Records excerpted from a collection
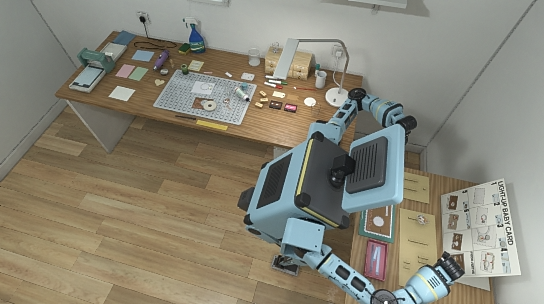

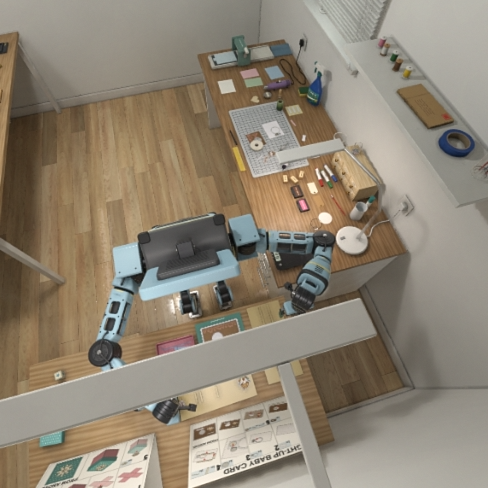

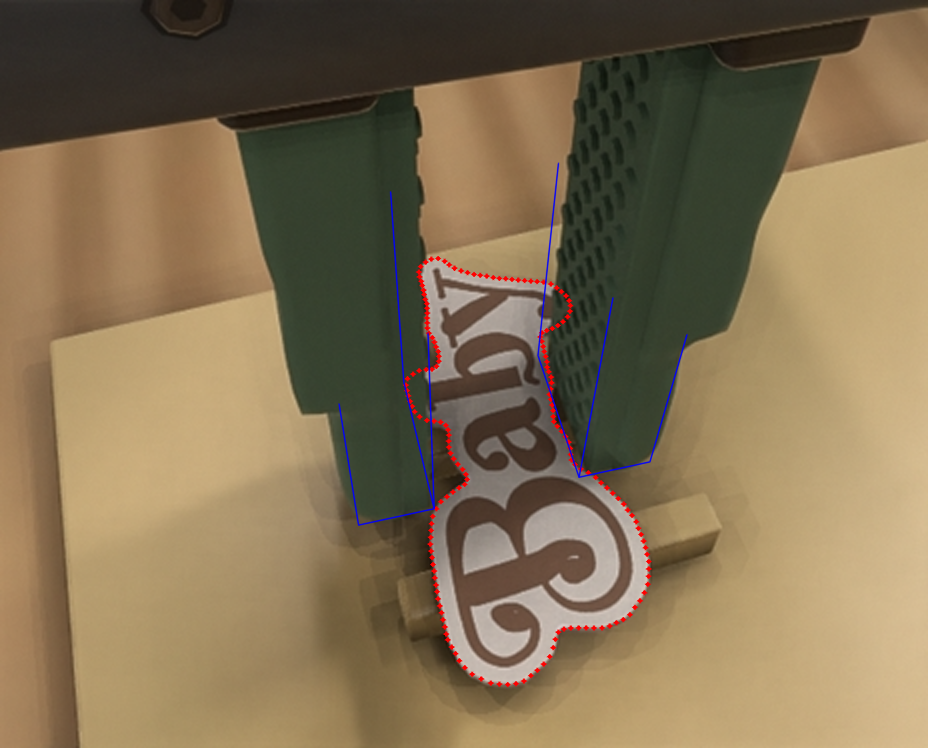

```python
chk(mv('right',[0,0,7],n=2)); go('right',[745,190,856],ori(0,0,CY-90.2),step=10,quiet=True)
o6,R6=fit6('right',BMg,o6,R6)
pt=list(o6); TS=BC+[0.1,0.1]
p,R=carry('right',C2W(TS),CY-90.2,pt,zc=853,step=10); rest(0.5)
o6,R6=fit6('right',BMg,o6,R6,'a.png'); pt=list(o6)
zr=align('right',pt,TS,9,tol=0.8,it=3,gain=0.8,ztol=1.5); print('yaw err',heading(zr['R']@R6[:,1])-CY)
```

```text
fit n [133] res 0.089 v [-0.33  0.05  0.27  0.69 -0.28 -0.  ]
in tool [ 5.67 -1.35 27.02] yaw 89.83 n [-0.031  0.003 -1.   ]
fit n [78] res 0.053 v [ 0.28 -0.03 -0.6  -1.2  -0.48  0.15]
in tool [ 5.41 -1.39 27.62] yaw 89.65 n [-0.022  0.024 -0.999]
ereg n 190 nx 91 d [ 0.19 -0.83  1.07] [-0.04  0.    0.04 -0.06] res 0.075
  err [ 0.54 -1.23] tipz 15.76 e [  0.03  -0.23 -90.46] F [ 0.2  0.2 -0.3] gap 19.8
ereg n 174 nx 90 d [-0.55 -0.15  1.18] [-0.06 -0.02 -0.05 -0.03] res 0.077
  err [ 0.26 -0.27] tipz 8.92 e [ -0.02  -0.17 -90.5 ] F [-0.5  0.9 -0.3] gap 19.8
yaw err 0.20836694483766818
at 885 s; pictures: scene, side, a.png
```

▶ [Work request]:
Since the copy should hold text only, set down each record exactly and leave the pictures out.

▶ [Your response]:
```python
chk(mv('right',[0,0,7],n=2)); go('right',[745,190,856],ori(0,0,CY-90.2),step=10,quiet=True)
o6,R6=fit6('right',BMg,o6,R6)
pt=list(o6); TS=BC+[0.1,0.1]
p,R=carry('right',C2W(TS),CY-90.2,pt,zc=853,step=10); rest(0.5)
o6,R6=fit6('right',BMg,o6,R6,'a.png'); pt=list(o6)
zr=align('right',pt,TS,9,tol=0.8,it=3,gain=0.8,ztol=1.5); print('yaw err',heading(zr['R']@R6[:,1])-CY)
```

```text
fit n [133] res 0.089 v [-0.33  0.05  0.27  0.69 -0.28 -0.  ]
in tool [ 5.67 -1.35 27.02] yaw 89.83 n [-0.031  0.003 -1.   ]
fit n [78] res 0.053 v [ 0.28 -0.03 -0.6  -1.2  -0.48  0.15]
in tool [ 5.41 -1.39 27.62] yaw 89.65 n [-0.022  0.024 -0.999]
ereg n 190 nx 91 d [ 0.19 -0.83  1.07] [-0.04  0.    0.04 -0.06] res 0.075
  err [ 0.54 -1.23] tipz 15.76 e [  0.03  -0.23 -90.46] F [ 0.2  0.2 -0.3] gap 19.8
ereg n 174 nx 90 d [-0.55 -0.15  1.18] [-0.06 -0.02 -0.05 -0.03] res 0.077
  err [ 0.26 -0.27] tipz 8.92 e [ -0.02  -0.17 -90.5 ] F [-0.5  0.9 -0.3] gap 19.8
yaw err 0.20836694483766818
at 885 s; pictures: scene, side, a.png
```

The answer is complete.